UNLIKE HITLER WHO MURDERED PEOPLE because of their membership in some group or class, Stalin was far more unpredictable. While kulaks (wealthy peasants) were targeted, along with other class enemies, Stalin also destroyed imaginary enemies within his own party. Once started, the Soviet purges swallowed up millions of people on the most spurious of grounds. Local NKVD offices had quotas to fulfill, and being arrested, even shot, was often just the (bad) luck of the draw. Those with connections to foreigners, members of minority ethnic groups, those with politically suspect pasts, cultural figures, and anyone unfortunate enough to have known Stalin in the old days were particularly at risk.

Although Service has little doubt that Stalin was a moral monster, he also notes that the only way the Bolsheviks could have taken power or survived in power was to employ brutal and dictatorial means. The regime was never popular, had enemies all around, and could not afford to loosen its grip without losing its hold on authority. Driven by an ideology that sanctioned the use of terror and repression in the name of the utopian goals of socialism, Stalin was not troubled at all by the casualties he exacted. One particularly chilling pronouncement he made at a Kremlin reception is a stark reminder:

And we will annihilate every such enemy, even if he were to be an Old Bolshevik! We will annihilate his entire clan, his family! We will mercilessly annihilate everyone who by his actions and thoughts (yes, thoughts, too) assails the unity of the socialist state. For the total annihilation of all enemies, both themselves and their clan!
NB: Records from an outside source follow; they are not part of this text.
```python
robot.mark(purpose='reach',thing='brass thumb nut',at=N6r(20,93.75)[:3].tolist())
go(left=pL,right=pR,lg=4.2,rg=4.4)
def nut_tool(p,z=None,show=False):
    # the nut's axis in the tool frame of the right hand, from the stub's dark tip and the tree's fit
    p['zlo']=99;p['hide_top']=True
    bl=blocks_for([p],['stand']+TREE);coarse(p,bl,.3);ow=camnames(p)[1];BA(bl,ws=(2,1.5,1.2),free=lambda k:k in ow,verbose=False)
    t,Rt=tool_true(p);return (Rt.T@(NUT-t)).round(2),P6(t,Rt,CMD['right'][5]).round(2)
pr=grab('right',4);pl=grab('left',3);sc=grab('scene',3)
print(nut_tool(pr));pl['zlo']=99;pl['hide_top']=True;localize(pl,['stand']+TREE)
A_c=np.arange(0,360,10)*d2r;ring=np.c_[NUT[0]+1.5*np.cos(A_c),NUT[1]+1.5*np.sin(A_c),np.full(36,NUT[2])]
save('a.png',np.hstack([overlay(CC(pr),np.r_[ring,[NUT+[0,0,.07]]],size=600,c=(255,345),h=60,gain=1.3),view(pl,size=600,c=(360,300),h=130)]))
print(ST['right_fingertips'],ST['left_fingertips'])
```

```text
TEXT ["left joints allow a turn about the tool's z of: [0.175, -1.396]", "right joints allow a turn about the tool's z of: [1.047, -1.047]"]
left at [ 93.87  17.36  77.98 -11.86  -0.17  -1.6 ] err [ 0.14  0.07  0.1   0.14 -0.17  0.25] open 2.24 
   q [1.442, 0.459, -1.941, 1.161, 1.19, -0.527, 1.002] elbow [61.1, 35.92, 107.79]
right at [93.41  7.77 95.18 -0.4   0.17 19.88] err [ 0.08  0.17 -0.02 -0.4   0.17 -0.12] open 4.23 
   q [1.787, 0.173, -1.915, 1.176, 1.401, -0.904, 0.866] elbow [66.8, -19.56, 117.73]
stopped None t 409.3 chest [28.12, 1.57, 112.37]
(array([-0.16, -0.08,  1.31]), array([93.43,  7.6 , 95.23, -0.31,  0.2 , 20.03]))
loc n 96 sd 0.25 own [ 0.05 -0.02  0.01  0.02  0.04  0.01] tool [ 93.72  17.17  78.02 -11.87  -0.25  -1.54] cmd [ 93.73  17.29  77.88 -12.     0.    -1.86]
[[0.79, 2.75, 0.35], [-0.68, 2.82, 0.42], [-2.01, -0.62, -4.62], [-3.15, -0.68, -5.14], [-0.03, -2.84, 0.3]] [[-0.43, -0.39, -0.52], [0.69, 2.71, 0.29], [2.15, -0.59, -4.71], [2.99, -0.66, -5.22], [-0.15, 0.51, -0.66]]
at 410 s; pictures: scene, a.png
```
Stalin’s own errors and miscalculations added to the toll. Although Service strains to make a plausible argument about why Stalin might reasonably have failed to anticipate Hitler’s decision to abrogate the Nazi-Soviet pact and attack in 1941, Stalin’s blunders came close to costing the regime its life. The collectivization campaign consolidated Soviet power in the countryside but dealt agriculture a blow from which it never recovered. The industrial facade built at such a great cost concealed the “theft, corruption, nepotism, informal patronage, misreporting and general disorder” that left the USSR a hollow shell nearly 50 years after the dictator’s death.

Not all of Service’s judgments or conclusions are equally plausible. He underestimates Stalin’s anti-Semitism, attributing many of his attacks on Jews and Judaism to political expediency or to the rigidity of the Marxist lenses through which he viewed the world, rather than to hatred of Jews per se (although he does admit that the Doctors’ Plot, the attack on “rootless cosmopolitans,” and the plan to deport Soviet Jews to Siberia in the last years of Stalin’s life make the case for anti-Semitism “plausible”). Service suggests that the Cold War was started by the Marshall Plan, “a dagger pointed at Moscow,” rather than by Soviet decisions to test Western resolve and Stalin’s own Marxist-Leninist mind-set, which anticipated inevitable and continuing conflict with capitalist nations.

Service reports that three notes were found in Stalin’s desk after his death in 1953. One was an angry letter from Lenin demanding Stalin apologize for treating Krupskaya with disrespect. The second was Bukharin’s last letter, written from prison to his old friend, plaintively asking, “Koba, why is my death necessary for you?’ The third was a letter from Marshall Tito saying that five assassins sent by the NKVD to assassinate him had been caught and warning that he would reciprocate. Together they capture the life and times of Joseph Stalin, a gangster, a killer, a Marxist-Leninist.